Disruption and its Aftermath in Spanish Politics
On May 15, 2011, thousands of indignados filled Madrid’s Puerta del Sol in an impromptu protest that would mark the beginning of the Spain’s anti-austerity movement. In June 2017, Emory University students taking part in the Political Science Department’s European Politics summer program, heard from Irene Martín Cortes how that single day and the protests that followed shifted the political landscape and broke what had evolved to be a two-party system in Spain.
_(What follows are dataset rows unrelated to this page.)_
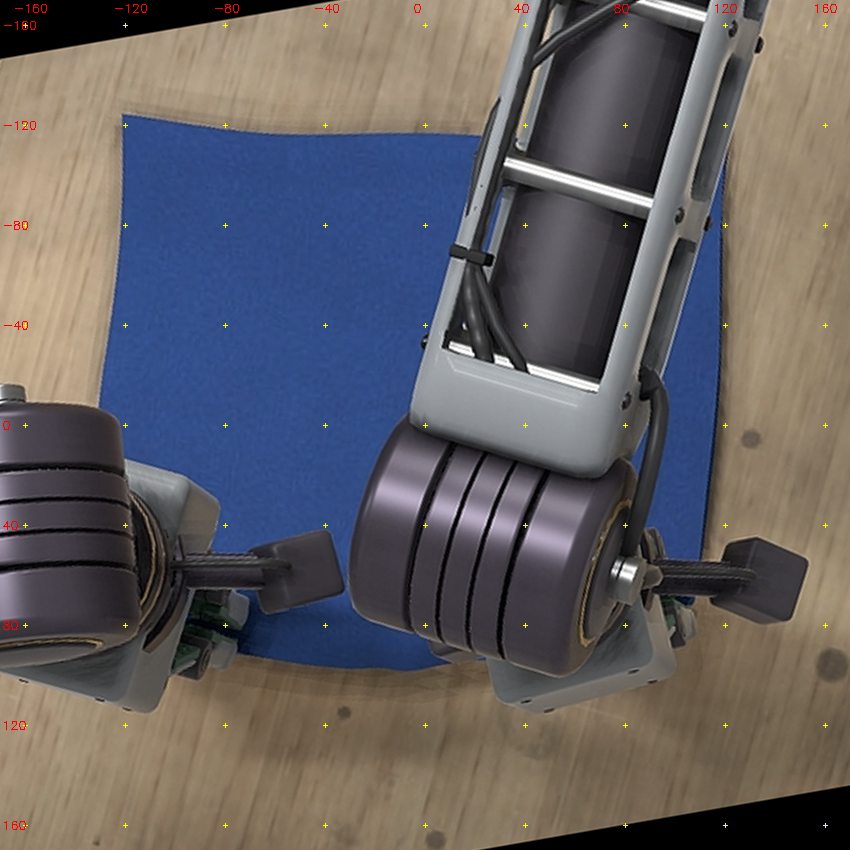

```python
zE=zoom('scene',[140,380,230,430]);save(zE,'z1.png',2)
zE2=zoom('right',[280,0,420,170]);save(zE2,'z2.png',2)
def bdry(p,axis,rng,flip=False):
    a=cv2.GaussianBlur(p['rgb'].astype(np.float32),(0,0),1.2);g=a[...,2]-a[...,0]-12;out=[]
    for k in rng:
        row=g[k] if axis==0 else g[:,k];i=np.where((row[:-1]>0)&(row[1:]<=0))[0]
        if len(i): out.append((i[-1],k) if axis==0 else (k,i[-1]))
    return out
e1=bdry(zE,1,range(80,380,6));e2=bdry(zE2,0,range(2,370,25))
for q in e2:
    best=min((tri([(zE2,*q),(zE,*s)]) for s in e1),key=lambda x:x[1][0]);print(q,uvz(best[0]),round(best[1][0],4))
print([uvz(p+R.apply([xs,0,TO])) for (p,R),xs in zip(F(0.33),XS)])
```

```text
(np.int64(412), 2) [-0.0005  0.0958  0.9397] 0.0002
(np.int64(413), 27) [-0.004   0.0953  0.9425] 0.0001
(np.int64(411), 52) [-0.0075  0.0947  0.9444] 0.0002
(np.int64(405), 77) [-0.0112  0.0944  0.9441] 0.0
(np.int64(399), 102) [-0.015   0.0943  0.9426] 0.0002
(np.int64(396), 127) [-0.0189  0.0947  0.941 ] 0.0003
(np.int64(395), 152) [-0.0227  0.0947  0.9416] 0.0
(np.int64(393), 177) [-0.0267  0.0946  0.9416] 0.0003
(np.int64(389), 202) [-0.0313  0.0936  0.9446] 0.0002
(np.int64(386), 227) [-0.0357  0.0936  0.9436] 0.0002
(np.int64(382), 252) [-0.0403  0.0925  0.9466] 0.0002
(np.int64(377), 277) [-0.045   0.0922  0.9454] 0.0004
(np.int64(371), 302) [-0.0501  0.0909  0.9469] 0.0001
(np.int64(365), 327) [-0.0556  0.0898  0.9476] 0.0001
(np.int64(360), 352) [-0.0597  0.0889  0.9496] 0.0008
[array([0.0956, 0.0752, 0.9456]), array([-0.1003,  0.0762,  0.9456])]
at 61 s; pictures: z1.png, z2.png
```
Martín Cortes is a Professor of Political Science at the Universidad Autónoma de Madrid and a doctoral researcher with the Carlos III – Juan March Institute for Social Sciences. During the lecture, she addressed the role of the Podemos party, formed in 2014, and the impact of their rhetoric and electoral success on the Spanish political system. Students were especially interested in the gap between Podemos’ record-setting turnout in its first election as a political party and the party’s future after decreased votes in subsequent elections.
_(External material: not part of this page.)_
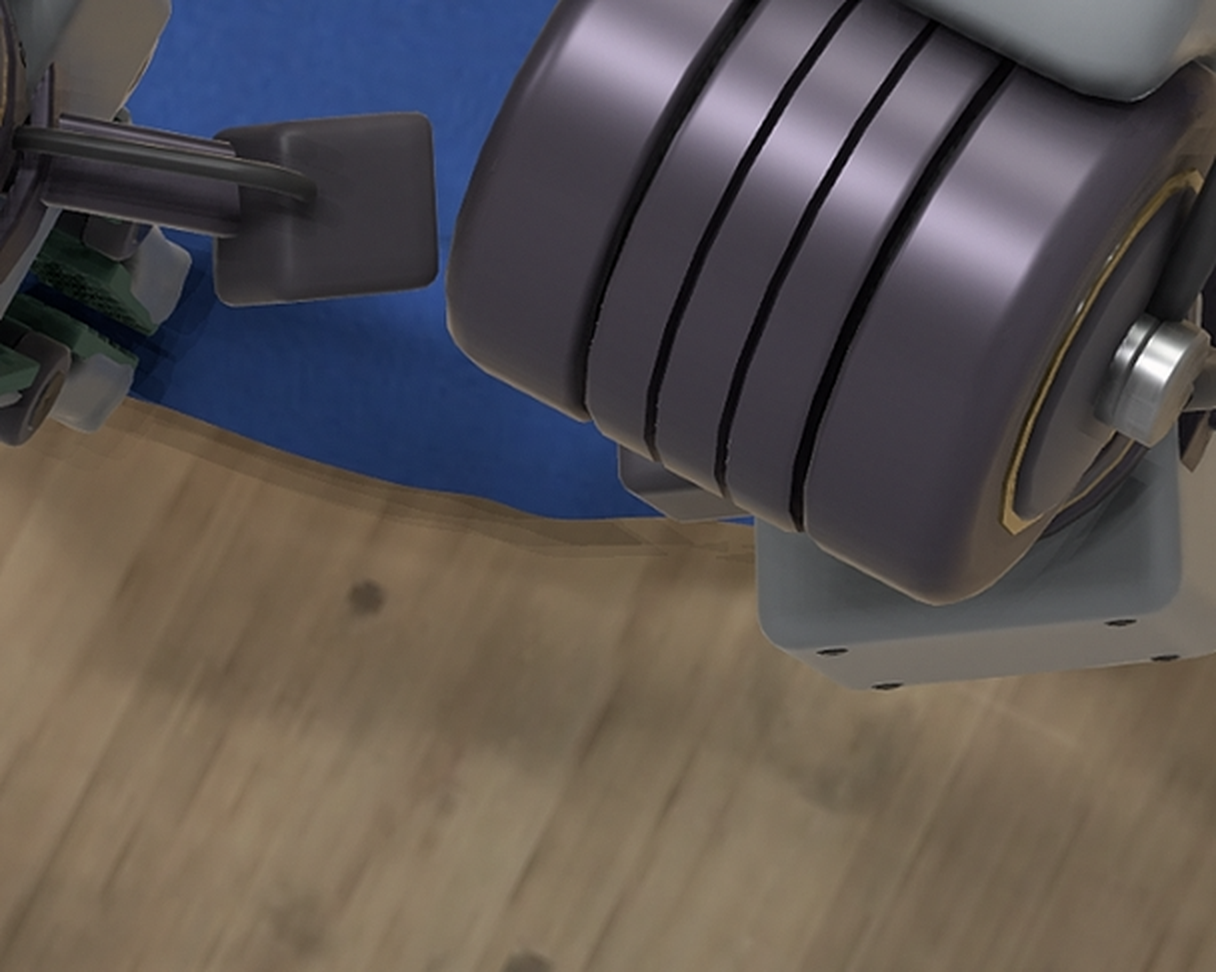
The lecture was ideally timed, just days after Prime Minister Mariano Rajoy had faced a no-confidence vote brought forward by Podemos to denounce corruption. Martín Cortes challenged students to consider the optics and symbolic importance of the vote for Podemos, even if Rajoy’s minority coalition ultimately survived.
Directed by Emory Professor of Political Science, Jeffrey Staton, the program spends three weeks in Madrid before continuing comparative study in Barcelona, Edinburgh, and Berlin. Students enroll in three courses, one examining differences in electoral and party systems across Europe and the results for public policy, a second course addressing authoritarianism and historical memory in Spain and Germany, and a third Economics course.
While in Madrid, Accent also arranged lectures with local faculty on Spanish history, as well as meetings with political figures including Miguel López, advisor to Podemos for peace and security, and Ivan Sven Glasovac, a political consultant and lobbyist who has worked extensively with Spain’s current governing party, Partido Popular.